Determinants of Diabetic Foot Wound Healing Rate,AL-HUSSEIN A. AL-MENAWAR, FAHAD S. ALSHEHRI and OSSAMA A. MOSTAFA
Abstract
Objective: To explore the impact of some risk factors on delayed healing of foot ulcers among diabetics, especially suboptimal glycemic control.
Patients and Methods: All records of diabetic patients with foot ulcers registered at the "Diabetes Center" of "King Abdul-Aziz" University Hospital in Riyadh City, Kingdom of Saudi Arabia within 2009-2011 (n=145) were analyzed. The ulcer size (area in cm2) was calculated by multiplying its length by its width. Wounds were graded and staged using the University of Texas Diabetic Wound Classification System.

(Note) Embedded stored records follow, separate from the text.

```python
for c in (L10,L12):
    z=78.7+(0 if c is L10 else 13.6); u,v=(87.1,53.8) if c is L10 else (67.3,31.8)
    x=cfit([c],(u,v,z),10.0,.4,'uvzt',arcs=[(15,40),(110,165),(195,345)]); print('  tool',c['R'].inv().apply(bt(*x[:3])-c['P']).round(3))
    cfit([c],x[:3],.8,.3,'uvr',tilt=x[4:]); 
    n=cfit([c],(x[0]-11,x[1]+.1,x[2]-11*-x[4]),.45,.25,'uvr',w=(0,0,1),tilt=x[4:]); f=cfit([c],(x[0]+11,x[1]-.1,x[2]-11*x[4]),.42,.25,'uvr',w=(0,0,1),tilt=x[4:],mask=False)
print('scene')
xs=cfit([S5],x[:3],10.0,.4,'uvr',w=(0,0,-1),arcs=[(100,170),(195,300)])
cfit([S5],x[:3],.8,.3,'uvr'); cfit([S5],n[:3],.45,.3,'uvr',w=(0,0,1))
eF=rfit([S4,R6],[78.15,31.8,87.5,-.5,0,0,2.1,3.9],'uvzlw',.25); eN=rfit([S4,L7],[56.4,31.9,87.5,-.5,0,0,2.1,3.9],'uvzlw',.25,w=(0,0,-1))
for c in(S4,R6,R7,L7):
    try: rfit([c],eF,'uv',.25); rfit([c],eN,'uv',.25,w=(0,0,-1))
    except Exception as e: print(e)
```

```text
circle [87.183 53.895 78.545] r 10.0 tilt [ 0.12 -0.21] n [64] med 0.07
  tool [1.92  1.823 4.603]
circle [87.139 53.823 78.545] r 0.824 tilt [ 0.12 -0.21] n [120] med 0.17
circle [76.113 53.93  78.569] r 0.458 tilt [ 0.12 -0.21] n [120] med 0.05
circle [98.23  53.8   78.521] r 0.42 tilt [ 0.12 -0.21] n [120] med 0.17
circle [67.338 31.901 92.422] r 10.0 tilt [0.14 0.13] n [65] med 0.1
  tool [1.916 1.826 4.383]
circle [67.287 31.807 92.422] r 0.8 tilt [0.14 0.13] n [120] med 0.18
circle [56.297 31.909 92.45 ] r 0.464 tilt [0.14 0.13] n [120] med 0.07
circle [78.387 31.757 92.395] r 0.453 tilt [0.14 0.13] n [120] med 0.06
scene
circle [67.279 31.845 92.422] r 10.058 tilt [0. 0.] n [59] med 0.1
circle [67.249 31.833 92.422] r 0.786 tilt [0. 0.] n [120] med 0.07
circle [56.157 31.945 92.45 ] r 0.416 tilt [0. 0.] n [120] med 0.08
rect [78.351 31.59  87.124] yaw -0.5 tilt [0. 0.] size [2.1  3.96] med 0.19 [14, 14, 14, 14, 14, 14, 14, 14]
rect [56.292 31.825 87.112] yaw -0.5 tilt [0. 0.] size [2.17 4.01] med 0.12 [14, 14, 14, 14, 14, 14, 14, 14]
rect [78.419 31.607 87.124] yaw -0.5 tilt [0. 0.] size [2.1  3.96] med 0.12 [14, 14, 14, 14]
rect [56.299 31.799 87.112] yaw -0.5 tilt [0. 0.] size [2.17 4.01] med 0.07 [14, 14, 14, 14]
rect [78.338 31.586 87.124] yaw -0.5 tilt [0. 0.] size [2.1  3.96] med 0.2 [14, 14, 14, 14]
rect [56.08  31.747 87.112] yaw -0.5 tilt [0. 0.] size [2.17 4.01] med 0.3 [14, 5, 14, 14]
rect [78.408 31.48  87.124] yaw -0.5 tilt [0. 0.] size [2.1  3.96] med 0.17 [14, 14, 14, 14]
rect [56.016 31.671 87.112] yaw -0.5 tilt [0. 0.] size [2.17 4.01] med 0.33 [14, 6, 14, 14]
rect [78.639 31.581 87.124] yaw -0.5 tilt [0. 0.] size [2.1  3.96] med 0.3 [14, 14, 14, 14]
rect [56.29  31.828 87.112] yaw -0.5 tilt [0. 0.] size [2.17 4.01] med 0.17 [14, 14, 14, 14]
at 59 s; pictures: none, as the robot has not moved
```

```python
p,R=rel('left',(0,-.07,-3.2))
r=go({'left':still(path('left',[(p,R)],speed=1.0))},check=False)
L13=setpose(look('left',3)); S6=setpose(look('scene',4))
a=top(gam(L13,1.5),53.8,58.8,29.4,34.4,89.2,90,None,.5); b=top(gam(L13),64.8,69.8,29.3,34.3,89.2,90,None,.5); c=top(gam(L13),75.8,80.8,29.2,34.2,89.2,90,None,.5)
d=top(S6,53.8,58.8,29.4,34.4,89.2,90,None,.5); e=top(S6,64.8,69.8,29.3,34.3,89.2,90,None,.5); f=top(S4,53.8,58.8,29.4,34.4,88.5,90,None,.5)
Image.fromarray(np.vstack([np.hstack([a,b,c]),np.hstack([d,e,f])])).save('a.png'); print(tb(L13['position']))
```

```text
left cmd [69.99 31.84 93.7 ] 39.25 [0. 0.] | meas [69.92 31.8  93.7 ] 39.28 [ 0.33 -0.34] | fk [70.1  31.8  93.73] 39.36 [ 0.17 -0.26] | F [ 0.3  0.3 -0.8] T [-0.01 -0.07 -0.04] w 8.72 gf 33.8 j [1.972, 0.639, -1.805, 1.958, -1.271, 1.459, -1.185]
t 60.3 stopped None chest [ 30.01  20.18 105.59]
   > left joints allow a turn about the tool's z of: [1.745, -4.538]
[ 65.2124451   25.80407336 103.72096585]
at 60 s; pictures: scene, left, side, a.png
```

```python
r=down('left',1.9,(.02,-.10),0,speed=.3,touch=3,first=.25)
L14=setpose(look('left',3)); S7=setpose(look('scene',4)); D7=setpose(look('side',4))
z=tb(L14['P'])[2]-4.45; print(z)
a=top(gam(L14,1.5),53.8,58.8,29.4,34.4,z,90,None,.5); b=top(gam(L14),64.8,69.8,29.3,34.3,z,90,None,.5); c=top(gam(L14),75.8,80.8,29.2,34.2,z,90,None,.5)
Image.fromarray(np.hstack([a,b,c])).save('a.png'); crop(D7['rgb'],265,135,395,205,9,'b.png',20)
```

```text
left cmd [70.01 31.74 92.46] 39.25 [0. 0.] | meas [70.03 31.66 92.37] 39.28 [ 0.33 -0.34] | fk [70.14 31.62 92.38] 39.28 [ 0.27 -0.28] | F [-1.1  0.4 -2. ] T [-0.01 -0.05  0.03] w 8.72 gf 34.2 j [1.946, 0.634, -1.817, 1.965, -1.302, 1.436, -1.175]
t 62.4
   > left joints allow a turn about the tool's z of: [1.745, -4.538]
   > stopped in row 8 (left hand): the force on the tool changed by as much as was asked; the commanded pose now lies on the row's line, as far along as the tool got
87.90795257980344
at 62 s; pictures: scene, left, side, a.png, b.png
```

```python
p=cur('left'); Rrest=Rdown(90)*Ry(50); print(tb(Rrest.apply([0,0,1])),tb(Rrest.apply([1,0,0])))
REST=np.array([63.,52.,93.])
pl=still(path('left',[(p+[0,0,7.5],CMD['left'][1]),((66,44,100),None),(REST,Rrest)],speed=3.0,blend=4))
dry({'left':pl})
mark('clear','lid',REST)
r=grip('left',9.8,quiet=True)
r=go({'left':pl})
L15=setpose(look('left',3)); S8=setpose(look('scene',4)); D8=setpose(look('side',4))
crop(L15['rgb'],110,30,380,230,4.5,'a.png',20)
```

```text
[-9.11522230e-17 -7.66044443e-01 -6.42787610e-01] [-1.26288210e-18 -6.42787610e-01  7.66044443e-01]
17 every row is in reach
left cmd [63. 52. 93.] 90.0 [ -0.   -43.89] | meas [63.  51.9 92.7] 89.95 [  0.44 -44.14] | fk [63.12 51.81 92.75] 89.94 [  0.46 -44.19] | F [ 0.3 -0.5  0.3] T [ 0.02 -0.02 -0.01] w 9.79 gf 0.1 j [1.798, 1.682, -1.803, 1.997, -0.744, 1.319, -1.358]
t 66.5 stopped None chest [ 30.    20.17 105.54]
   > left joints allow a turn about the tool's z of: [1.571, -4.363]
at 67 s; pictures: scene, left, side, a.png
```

Results: Neuropathic wounds are the most frequent type of wounds (71.7%). Diabetic ulcer affected 40% of patients while 16.6% of patients had undergone amputation. Callus and footwear affected about one third of wounds (35.9% and 32.4%, respectively). Heat was the cause for ulcers in 15.2% of cases. Dorsal infections were more frequent than planter infections (54.5% vs. 45.5%, respectively). Almost three-fourths of wounds were infected (72.4%). Toe deformity was the most frequent deformity (80.6%), followed by pes cavus (57.9%). Texas classification (B) was the most frequent (69%), followed by A (28.3%), while Texas Grade (I) was the most frequent (64.8%). The duration of healing of 48.3% was more than two months. The mean duration of healing was 100.2± 110.3 days. Off-loading was practiced by 50.3% of patients. The wound size in about two thirds of patients was less than 5cm2, while the wounds of 13.8% of patients were more than 10cm2. Rate of healing of more than three-fourths of patients' wounds was very slow, i.e., less than 1 cm2/week. Duration of wound healing is not significantly dependent upon the initial wound size at presentation. Mean rate of healing (cm2/week) is significantly dependent upon type of diabetes, being significantly slower among type 2 diabetics (p=0.01). It did not differ significantly according to level of diabetes control or site of wound. Mean rate of wound healing (cm2/week) was significantly delayed among patients with history of ulcer or amputation (p0.012 andp=0.017, respec-tively). Off-loading significantly improved the rate of wound healing (p=0.013). There was a significant negative correlation between age of diabetic patient and the rate of wound healing (r=-0.201, p=0.015) and a significant negative correlation between duration of diabetes and the rate of wound healing (r=-0.256, /;0.002) and a negative, non-significant correlation existed between level of glycosylated hemoglobin of diabetic patients and the rate of wound healing (r=-0.128, p=0.126).
Conclusions: Rate of ulcer healing among diabetics is very slow, which is significantly dependent upon type of diabetes, being significantly slower among type 2 diabetics. There is a significant negative correlation between rate of wound healing with both age of diabetic patient and duration of diabetes. Rate of wound healing is significantly delayed among patients with history of ulcer or amputation. Off-loading significantly improves the rate of wound healing. Rate of wound healing does not differ significantly according to level of glycemic control.
Recommendations: The present study recommends that better glycemic control of diabetic patients with foot ulcers needs to be emphasized. Since rate of ulcer healing among diabetics is very slow, the application of preventive strategies for foot ulceration is crucial. Special health care should be specially provided to patients with risk factors of delayed wound healing. Off-loading is highly recommended for patients with diabetic foot ulcers.